El desorden
Alejandro Díaz

Ladrillos con levadura

Podemos estar inquietos. El Gobierno ha enviado un comunicado para decirnos que aquí no pasa nada, que la Bolsa no se desploma, que el mercado inmobiliario no entra en crisis. Cada vez que la Bolsa sube, baja o se va de cañas con el Ibex 35, el Gobierno no muestra ningún tipo de interés al respecto. Por eso, la excepcional visita del comunicado desestabiliza mi confianza en la marcha de la economía. Como pensaría Iker Jiménez: algo podría estar pasando.
La Bolsa es uno de los principales indicadores del funcionamiento de la economía de un país. Es decir, que si la economía española va a resfriarse, la Bolsa es la primera en estornudar.
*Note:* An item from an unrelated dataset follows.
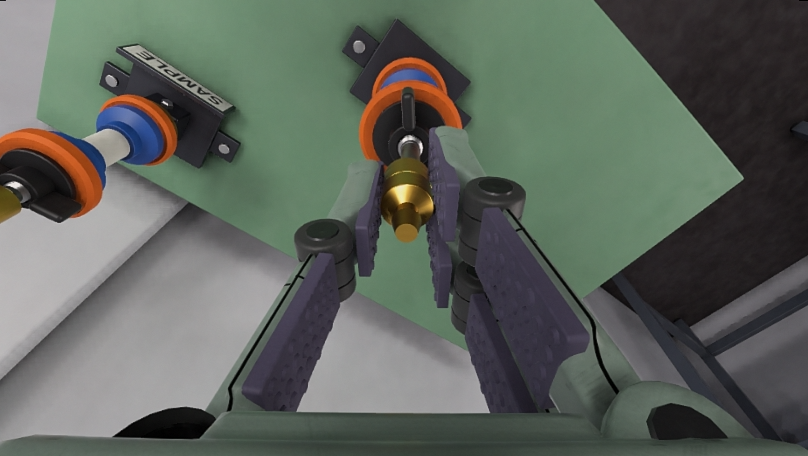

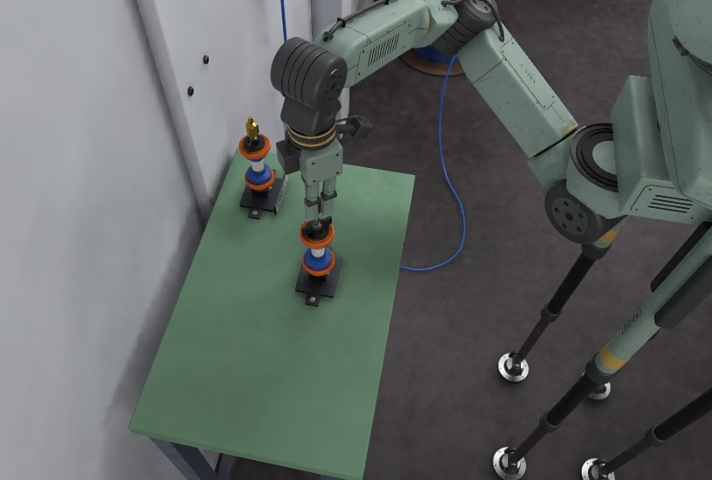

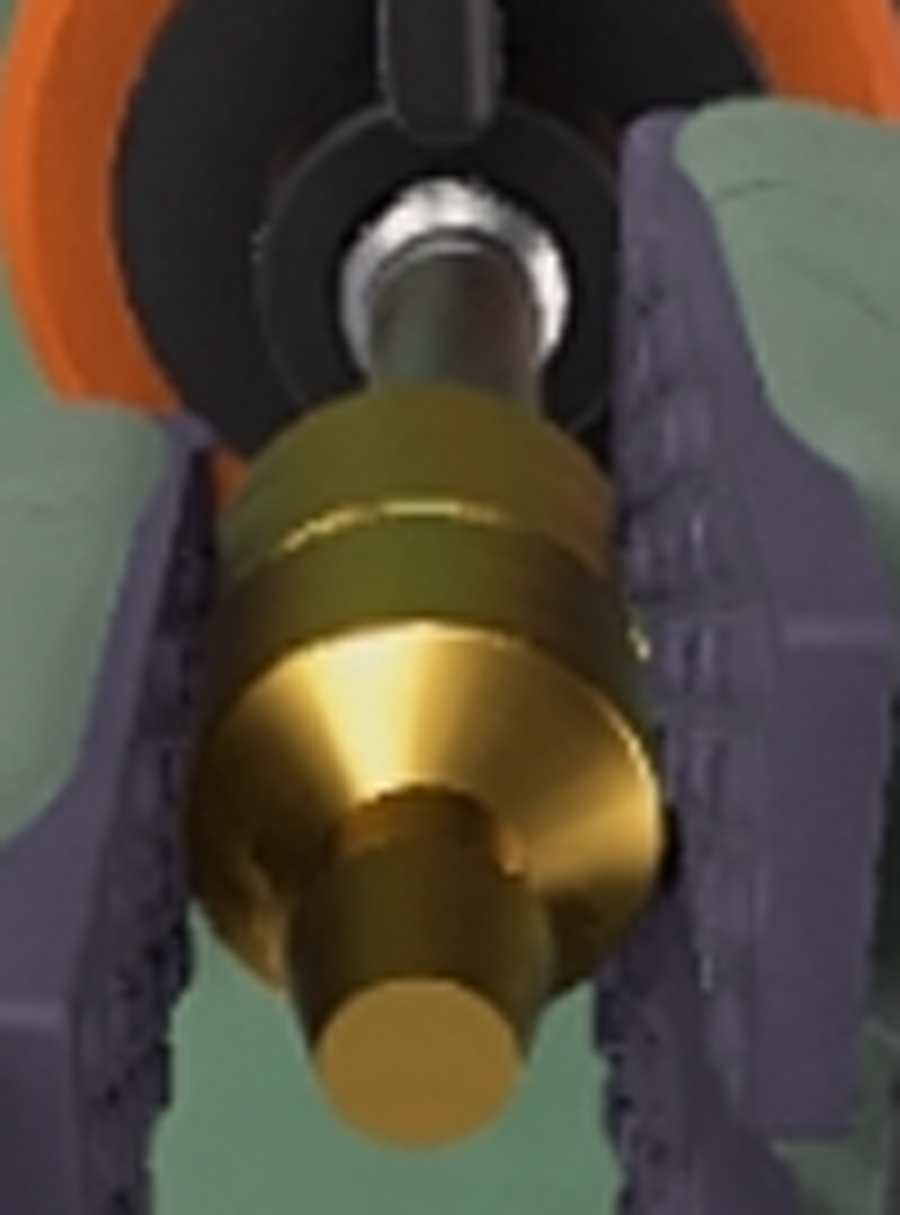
Si es un constipado inofensivo o una neumonía con encharcamiento de valores nos lo dirá el tiempo y no Pedro Solbes. En cualquier caso, esperemos que no se contagien demasiado nuestros bolsillos.
No se confundan. Yo no soy ningún doctor en la materia. Tampoco, un aficionado a jugar al ‘Monopoly’ con billetes de verdad. Entre otras cosas, porque no los tengo. Y aunque los tuviera, procuraría meterlos en una cuenta de ahorro. El milagro del pan y los peces es un pasaje bíblico, no una teoría económica. Pero algo sé: cuestión de inquietud. Ya saben: abro un periódico, veo que el Gobierno de mi país me dice “tranquilo, chaval” y procuro informarme. Soy así de malpensado.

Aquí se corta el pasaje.